- The Washington Times - Saturday, June 22, 2002

From combined dispatches
PARIS A French judge yesterday refused an "anti-racism" group's request for an immediate ban on Italian journalist Oriana Fallaci's new book, which argues that the September 11 attacks shows the true face of Islam.
The Movement Against Racism and for Friendship Between Peoples, also known as MRAP, had asked Judge Herve Stephan to ban the book, "Rage and Pride," saying its contents are an incitement to racial hatred.
Judge Stephan said he saw no point in an urgent ban, because the book had already sold 45,000 copies in France since its publication last month and nearly a million copies in Italy. He referred the case to another court, which is scheduled to hear it July 10.
MRAP, which was founded in 1949 and calls itself a democratic organization, also named French publisher Editions Plon in its complaint. Its leader, Mouloud Aounit, insists that the group believes in freedom of expression. He argues that the book is "racist delirium" that "incites racial violence."
Miss Fallaci, 72, a former war correspondent who is known for candid interviews with world leaders, ended a decade-long, self-imposed silence after September 11 with the book, written in reaction to the terrorist attacks in New York, where she lives.

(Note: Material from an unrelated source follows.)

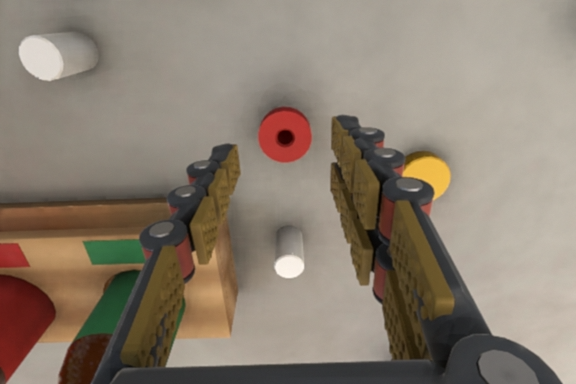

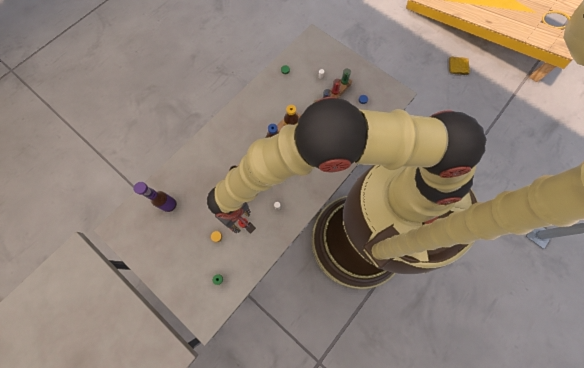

The book, due out in the United States in the fall, contains such provocative statements as assertions that Western civilization is superior to Islam and that Muslim immigrants in the West, who "multiply like rats," are to blame for the rise in crime and prostitution.
"The children of Allah," she writes, "spend their time with their bottoms in the air, praying five times a day."

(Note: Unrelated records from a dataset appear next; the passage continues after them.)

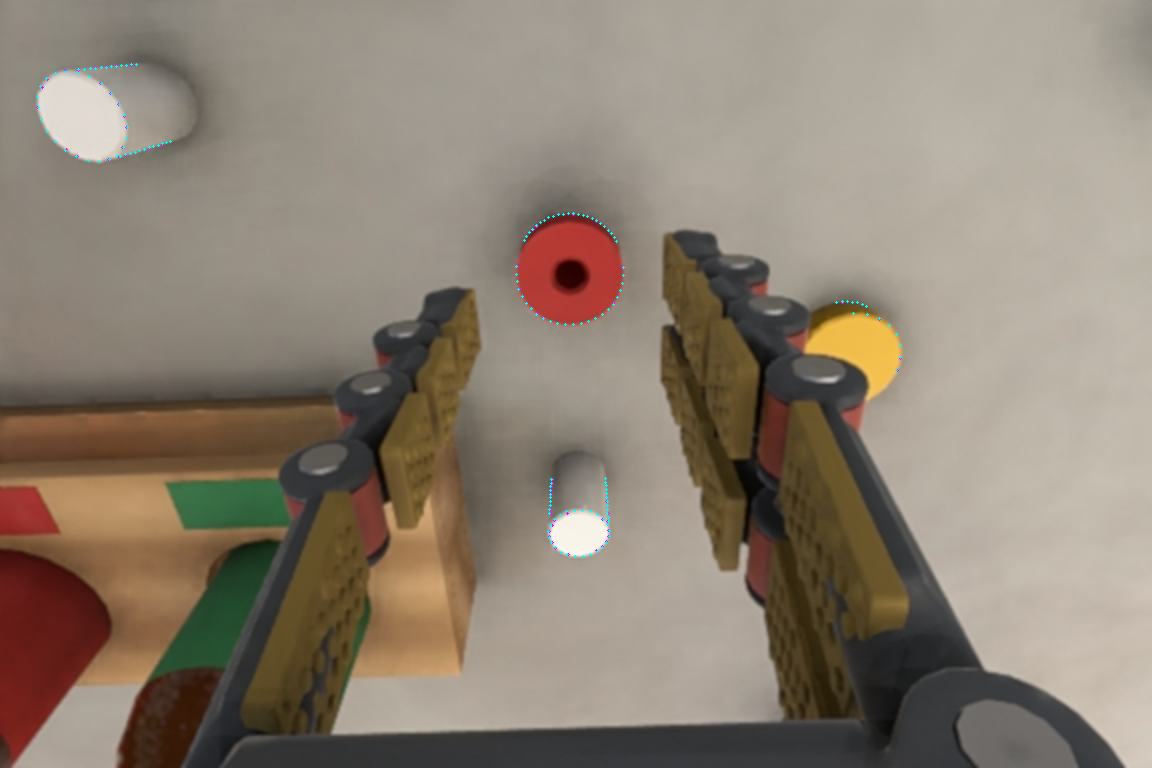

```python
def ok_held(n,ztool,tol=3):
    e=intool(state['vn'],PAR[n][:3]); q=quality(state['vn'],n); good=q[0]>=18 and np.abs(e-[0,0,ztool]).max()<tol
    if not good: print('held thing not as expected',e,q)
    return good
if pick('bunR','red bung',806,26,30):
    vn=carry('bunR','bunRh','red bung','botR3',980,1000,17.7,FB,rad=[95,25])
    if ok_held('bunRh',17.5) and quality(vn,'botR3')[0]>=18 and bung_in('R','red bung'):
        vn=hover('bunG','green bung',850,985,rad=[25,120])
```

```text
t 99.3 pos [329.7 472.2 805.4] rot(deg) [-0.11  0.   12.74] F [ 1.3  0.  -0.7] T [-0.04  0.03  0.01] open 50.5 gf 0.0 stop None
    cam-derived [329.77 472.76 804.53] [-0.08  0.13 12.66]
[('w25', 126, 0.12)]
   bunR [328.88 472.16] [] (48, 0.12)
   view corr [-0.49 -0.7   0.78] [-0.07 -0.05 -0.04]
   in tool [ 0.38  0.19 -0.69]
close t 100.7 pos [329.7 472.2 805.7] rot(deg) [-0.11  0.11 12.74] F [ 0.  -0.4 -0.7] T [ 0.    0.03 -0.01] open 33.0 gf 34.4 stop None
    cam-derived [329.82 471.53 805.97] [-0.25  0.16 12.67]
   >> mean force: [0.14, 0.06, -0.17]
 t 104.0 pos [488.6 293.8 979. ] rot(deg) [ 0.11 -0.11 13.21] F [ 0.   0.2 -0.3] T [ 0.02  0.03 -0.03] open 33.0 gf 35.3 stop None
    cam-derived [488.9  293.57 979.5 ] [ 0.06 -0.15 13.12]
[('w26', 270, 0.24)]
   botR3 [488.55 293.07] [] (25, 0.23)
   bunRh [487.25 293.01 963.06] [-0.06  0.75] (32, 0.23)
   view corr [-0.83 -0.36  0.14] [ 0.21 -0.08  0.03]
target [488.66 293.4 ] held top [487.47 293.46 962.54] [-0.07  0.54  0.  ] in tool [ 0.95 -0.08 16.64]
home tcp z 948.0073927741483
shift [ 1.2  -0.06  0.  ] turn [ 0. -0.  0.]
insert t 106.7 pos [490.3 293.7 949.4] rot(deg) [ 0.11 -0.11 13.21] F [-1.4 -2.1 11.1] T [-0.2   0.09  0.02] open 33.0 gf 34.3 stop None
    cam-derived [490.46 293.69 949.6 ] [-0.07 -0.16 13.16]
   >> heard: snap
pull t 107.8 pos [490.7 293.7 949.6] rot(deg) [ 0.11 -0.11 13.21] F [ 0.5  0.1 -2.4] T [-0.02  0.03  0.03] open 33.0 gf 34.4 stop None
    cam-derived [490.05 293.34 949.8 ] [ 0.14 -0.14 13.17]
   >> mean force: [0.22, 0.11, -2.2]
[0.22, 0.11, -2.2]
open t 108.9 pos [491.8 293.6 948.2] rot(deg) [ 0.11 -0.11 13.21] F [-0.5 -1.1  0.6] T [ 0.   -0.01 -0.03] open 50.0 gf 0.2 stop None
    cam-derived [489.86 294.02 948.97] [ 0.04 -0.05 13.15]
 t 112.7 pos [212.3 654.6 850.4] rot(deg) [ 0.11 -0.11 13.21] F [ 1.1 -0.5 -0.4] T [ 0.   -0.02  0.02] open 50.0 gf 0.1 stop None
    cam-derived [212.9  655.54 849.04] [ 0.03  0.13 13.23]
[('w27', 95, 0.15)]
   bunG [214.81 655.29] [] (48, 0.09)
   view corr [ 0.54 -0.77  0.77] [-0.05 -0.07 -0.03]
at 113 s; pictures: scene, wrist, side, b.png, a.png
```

Earlier this month, Miss Fallaci rejected the accusations against her and denounced recent anti-Jewish violence in France, linked to a spillover of Middle East tensions into the country's Muslim and Jewish populations. "I find it shameful that in France the France of liberty, equality and fraternity synagogues are burned, Jews are terrorized and their cemeteries are profaned," she wrote in a column in the prominent daily newspaper Le Figaro.
Muslim immigrants in France and elsewhere in Western Europe have been blamed for rising crime and anti-Semitic attacks, a development that has fueled recent gains by anti-immigration political parties throughout the continent. Miss Fallaci said she reserves the right to sue MRAP for branding her book "racist." She said she has been receiving death threats.
In addition to MRAP, two other anti-racism groups have complained about the book and asked that a disclaimer be included in every French copy instead of a ban.
The judge refused this plea as well.
Miss Fallaci has interviewed such political figures as former Secretary of State Henry Kissinger, former German Chancellor Willy Brandt, and Ayatollah Ruhollah Khomeini, the late Iranian supreme leader, as well as Playboy mogul Hugh Hefner, Italian film director Federico Fellini and actor Sean Connery.
Mr. Kissinger, who called his Fallaci interview "the most disastrous conversation I ever had with any member of the press," offered the first glimpse into the Austrian-born diplomat's private life.